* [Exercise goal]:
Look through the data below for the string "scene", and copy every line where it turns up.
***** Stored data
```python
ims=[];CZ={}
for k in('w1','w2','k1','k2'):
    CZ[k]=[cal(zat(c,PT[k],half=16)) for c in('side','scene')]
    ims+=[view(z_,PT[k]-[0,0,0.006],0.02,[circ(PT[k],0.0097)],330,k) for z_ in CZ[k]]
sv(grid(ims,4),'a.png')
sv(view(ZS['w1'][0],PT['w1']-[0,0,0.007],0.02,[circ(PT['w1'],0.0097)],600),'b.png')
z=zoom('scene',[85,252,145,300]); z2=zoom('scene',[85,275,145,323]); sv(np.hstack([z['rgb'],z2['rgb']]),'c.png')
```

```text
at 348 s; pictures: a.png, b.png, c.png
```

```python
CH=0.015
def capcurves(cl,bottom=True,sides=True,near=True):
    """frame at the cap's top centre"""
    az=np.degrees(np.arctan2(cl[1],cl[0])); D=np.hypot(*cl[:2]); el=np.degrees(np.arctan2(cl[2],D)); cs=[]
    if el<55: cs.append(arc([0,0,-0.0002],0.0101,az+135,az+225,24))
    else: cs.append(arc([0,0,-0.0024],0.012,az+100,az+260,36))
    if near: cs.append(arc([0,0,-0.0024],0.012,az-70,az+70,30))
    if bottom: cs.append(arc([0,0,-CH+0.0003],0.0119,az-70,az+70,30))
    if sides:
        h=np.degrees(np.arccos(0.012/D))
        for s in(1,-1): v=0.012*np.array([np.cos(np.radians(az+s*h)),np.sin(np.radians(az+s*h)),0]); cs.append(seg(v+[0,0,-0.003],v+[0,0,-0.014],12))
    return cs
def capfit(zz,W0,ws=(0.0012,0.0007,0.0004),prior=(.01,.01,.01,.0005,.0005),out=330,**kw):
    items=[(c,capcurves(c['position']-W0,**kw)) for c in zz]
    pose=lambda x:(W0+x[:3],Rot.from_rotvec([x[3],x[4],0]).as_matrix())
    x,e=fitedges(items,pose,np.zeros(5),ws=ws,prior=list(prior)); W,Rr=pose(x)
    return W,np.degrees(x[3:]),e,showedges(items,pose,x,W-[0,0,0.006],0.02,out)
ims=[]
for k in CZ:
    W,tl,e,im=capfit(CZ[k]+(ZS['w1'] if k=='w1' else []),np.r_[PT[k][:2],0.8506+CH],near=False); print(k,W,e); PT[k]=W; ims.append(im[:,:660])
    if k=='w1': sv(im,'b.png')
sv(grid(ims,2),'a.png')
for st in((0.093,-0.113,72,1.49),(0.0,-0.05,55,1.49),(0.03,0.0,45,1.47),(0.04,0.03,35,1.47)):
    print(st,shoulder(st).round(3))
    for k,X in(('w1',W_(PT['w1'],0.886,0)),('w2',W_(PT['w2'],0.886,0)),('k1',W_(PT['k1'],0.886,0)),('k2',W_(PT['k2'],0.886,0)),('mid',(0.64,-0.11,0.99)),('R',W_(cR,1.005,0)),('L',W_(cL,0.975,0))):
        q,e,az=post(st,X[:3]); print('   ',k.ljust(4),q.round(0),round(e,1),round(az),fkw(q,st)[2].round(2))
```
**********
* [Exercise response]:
    CZ[k]=[cal(zat(c,PT[k],half=16)) for c in('side','scene')]
z=zoom('scene',[85,252,145,300]); z2=zoom('scene',[85,275,145,323]); sv(np.hstack([z['rgb'],z2['rgb']]),'c.png')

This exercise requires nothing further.